Part of me wonders how I'd missed reading any of Seth Godin's books over the past decade, but then I remember that, before starting in as The Job Stalker last fall, I'd read only a mere handful of business or job-search books during the previous half-century ... so these would never have made it onto my radar before I found myself in an extended period of unemployment. Had I known that there were books like Free Prize Inside: How to Make a Purple Cow out there, I might have reconsidered including the "business" genre in my reading. This is another very entertaining book by Mr. Godin, which also is a "call to action" for a vision of improved business/marketing.
Godin's publishing career has a lot of notable promotional concepts in play. The previous book to this (referenced in the sub-title) was "Purple Cow", and the book was sold inside a milk carton. Following up on that, the original edition of this book was packed in a cereal box, the book being the titular "free prize inside". Godin has recently shaken things up by announcing that from now on he's only going to produce e-books, and no more paper editions. Of course, if you're the best-selling author of more than a dozen titles, who has a wide and active Internet audience, this is a fairly easy decision to make (for most authors, this is pretty much a "don't try this at home" option at this point, however!).
What's this book about? Well, "free prize" is used metaphorically (although, obviously, in certain contexts it can be literal) as something that makes your product or service "remarkable" ...

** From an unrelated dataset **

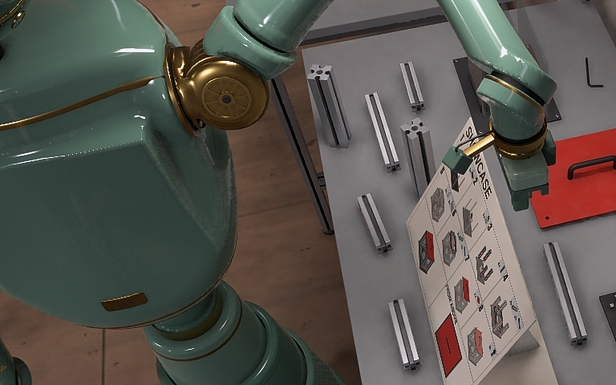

Godin spends the first half of the book making the case for this. From Amazon scrapping its entire ad budget to offer free shipping (gee, where have I heard about that?), to his own experience in getting his books onto the shelves in "unusual" packaging, he looks at how a successful "Purple Cow" can accelerate results far beyond what just throwing ad dollars at a project will, plus how to sell the idea to internal audiences whose first reaction would predictably be to derail the concept. The second half of the book takes a look at how you, me, anybody can come up with a "free prize" via his concept of "Edgecraft", what's that?, you ask ... "Edgecraft is a methodical, measurable process that allows individuals and teams to inexorably identify the soft innovations that live on the edges of what already exists." ... finding a "free prize" is not the same as product differentiation, it's making something that might be fairly generic stand out. One example he goes into is Budweiser, where a fairly average beer is "romanced" into a cultural icon ... the end user isn't ordering a Bud because it's better, he's ordering it to participate in some tribal identification. Of course, while A-B has spent a vast fortune to create that identity, some places do it by tweaking the experience (such as a Japanese haircut chain that is fast, cheap, and as automated as possible).The story is the product.
That's what he sells. That's what you sell. All dishwasher soap is basically the same. If the container tells a story, then it's part of the product. All cars are basically the same. If the styling tells a story, then it's part of the product.
Please don't misunderstand me. If the product is lousy, or deceitful, or inadequate, or overpriced, that's a whole different story.
But in our world of sameness, most of the time you're looking at parity of utility. So something has to happen.
The way you make a Purple Cow is to be remarkable.
The way you become remarkable is by creating a free prize. A bonus. Something extra, something worth paying for. A story that transcends the utility of the product and instead goes straight to the worldview of the user.
Also remarkable here is the notes section, which has page-number notes (so you have to keep checking) which range from a simple citation URL to a couple of pages of detail/digression on a subject, including a notable section on branding (where the Budweiser story comes in), with a particularly arch reference to "the specialized form of hypnosis known as branding" which has created an environment were "quality has, in many cases, become entirely irrelevant" ... some of the material back there is almost worth the cost of the book! Somewhat recursively, if the book was initially a "free prize inside" a cereal box, the free-standing edition also needed to carry a "free prize", and this is a free download of a 500-page e-book. The book in question is a resource directory of people and services that could help you produce your own "Purple Cow", unfortunately, this dates from 2004 (swell when this came out '04, perhaps less so six years down the road), so is likely to not be as useful as when first offered. Oh, and one other fairly amazing thing in here, there's a 2-page "condensed" version of the book in the last few pages ... Godin putting this in just in case you didn't have time to actually read the book, but your boss or client had and you wanted to at least be able to fake it ... brilliant!
Both the 2007 paperback edition (that I have) and the original 2004 paperback of Free Prize Inside appear to still be available, so you'd likely be able to find one at a brick-and-mortar with a business section, however the hardcover of the 2004 edition is all over the new/used channels with numerous "very good" copies going for a penny (well, plus the $3.99 shipping), although Amazon has both the paperbacks for well under ten bucks. Anyway, this is a highly recommended read for anybody with an interest in marketing ... either products or one's "personal brand"!